How will the proposed Capital Gains Tax (CGT) affect the property market?

The prospect of a Capital Gains Tax (CGT), signalled by Labour for introduction on 1 July 2027, has reignited debate about the future of residential property investment in New Zealand.

While the idea of taxing capital gains may sound unsettling to investors, the fine print and international precedents paint a far calmer picture than the headlines suggest.


Labour says the proposed 28% tax will fund free GP visits for every New Zealander, and may improve affordability while critics argue it risks discouraging investment.


Economists such as Tony Alexander caution that “there are too many unknowns to say for certain affordability will improve” in a recent OneRoof article.


What Is the Proposed Capital Gains Tax?


The draft proposal targets profits from selling investment or commercial property but excludes the family home and farms.
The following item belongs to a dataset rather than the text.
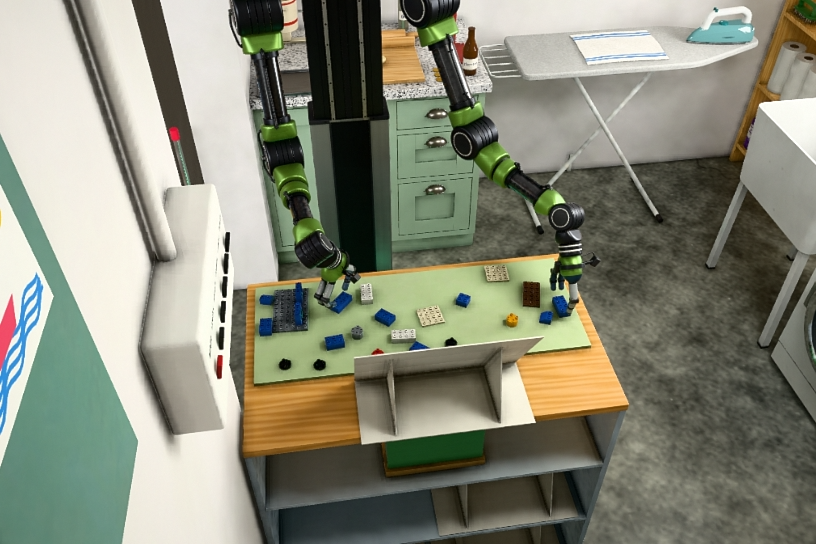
Gains made before July 2027 are unaffected; only those accrued after that date would be taxed, likely at a flat 28% rate, aligned with the company tax rate.
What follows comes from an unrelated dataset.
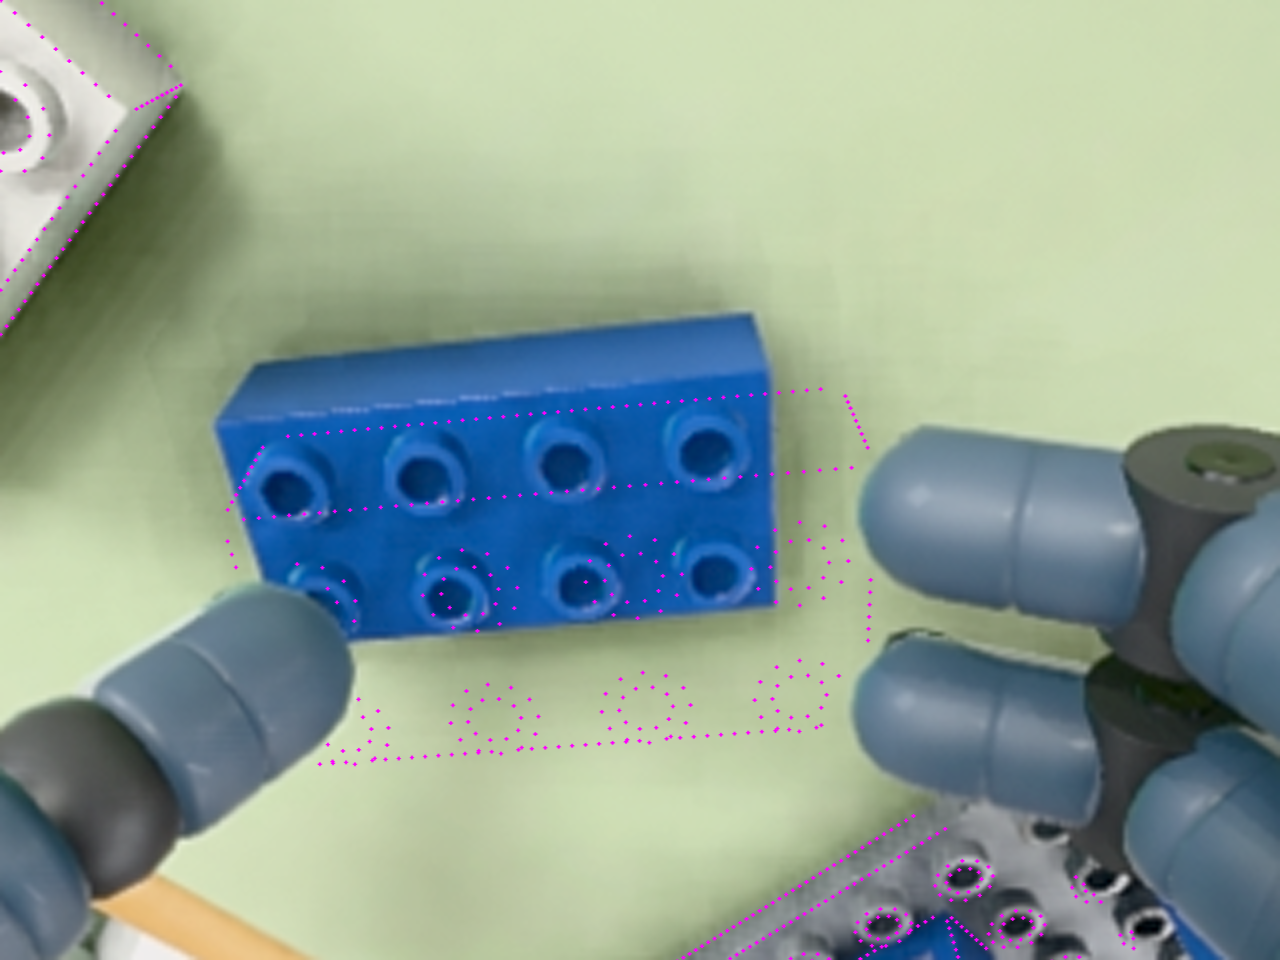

According to RNZ, investors will be required to obtain a formal valuation on 1 July 2027 to establish the baseline value of their properties. Only gains above that will be taxed.


The NZ Herald reports that it’s unclear whether mortgage interest and holding costs will be deductible against future CGT, a key factor that could influence investor returns.


Losses, under the current outline, may only offset other capital gains, not rental or wage income.


That means there’s still a clear window of opportunity between now and mid 2027 for investors to purchase and achieve gains entirely tax free before the rule change takes effect.


The Bright Line Backdrop


New Zealand already taxes short term flips through the bright line test, which is now set at two years. Anyone buying and selling within two years pays tax on their profit as income.The proposed CGT would simply extend taxation to longer term gains, making the system more consistent, but crucially, not retrospective.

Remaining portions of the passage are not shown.